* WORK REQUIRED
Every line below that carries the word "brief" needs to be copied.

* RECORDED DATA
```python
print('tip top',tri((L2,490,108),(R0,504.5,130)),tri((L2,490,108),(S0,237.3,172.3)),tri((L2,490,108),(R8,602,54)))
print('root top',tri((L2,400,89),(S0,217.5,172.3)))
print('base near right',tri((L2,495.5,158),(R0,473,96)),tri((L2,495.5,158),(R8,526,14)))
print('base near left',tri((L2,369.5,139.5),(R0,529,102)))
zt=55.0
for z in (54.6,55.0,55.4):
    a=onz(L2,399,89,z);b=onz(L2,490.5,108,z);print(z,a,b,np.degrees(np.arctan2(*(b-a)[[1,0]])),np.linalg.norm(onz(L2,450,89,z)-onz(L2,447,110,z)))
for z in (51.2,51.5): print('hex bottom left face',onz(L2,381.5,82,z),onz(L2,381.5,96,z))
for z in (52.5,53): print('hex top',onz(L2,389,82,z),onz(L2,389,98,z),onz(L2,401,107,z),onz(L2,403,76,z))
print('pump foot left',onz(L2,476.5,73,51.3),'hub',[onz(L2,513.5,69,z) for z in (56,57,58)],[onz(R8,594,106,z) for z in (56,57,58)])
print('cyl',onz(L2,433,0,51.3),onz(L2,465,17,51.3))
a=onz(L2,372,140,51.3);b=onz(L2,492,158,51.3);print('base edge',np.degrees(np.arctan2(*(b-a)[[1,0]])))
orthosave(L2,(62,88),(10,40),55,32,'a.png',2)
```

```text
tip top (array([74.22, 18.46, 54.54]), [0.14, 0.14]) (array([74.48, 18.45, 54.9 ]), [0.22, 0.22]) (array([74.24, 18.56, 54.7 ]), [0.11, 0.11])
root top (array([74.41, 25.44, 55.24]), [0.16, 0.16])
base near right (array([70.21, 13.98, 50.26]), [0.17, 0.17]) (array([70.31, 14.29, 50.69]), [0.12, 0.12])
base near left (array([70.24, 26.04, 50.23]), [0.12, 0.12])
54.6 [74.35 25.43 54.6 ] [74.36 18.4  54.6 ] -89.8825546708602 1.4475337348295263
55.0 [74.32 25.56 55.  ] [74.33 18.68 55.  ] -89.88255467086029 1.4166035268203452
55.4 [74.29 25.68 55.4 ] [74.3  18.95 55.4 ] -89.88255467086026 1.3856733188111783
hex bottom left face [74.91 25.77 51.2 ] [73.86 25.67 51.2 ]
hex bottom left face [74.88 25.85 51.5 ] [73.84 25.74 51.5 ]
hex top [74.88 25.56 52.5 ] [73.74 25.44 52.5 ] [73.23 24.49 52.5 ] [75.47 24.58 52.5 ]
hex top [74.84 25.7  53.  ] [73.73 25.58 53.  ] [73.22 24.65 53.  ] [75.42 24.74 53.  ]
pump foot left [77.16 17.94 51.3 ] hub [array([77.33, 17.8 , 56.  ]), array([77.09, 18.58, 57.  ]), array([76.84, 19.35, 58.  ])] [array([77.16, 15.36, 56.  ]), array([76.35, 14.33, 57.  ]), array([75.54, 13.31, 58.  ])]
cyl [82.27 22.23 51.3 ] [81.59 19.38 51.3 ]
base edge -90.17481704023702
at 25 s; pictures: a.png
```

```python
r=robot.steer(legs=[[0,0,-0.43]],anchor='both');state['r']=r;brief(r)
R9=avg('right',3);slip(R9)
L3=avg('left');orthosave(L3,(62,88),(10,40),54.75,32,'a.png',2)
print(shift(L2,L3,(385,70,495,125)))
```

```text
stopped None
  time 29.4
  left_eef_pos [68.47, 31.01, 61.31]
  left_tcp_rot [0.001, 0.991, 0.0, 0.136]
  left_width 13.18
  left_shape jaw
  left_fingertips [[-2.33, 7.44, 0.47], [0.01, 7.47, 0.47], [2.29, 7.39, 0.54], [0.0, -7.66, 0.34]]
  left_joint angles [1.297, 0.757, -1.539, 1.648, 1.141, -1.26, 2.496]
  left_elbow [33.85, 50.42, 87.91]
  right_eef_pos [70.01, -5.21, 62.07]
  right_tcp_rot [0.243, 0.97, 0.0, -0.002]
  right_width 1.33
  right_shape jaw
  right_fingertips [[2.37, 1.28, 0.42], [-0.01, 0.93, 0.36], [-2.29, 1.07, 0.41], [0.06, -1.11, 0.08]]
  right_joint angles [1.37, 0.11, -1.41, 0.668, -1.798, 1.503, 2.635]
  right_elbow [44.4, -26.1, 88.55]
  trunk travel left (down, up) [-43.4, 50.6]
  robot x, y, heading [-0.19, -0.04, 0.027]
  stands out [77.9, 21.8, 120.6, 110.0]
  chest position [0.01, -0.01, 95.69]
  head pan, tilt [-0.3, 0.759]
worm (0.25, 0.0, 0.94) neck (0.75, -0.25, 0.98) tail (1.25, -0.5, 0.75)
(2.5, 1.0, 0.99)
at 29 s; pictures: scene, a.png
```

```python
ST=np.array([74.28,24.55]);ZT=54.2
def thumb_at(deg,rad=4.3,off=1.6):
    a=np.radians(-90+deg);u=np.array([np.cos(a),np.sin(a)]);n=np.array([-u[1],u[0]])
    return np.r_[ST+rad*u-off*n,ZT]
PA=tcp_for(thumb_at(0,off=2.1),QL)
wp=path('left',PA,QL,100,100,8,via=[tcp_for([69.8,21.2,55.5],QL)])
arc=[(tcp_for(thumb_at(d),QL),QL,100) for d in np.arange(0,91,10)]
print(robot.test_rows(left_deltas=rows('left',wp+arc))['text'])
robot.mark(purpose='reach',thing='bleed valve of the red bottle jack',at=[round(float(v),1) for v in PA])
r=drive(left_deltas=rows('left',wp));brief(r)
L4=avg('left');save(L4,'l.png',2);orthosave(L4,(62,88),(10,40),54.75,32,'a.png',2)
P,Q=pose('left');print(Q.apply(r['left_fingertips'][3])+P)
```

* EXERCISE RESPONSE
r=robot.steer(legs=[[0,0,-0.43]],anchor='both');state['r']=r;brief(r)
r=drive(left_deltas=rows('left',wp));brief(r)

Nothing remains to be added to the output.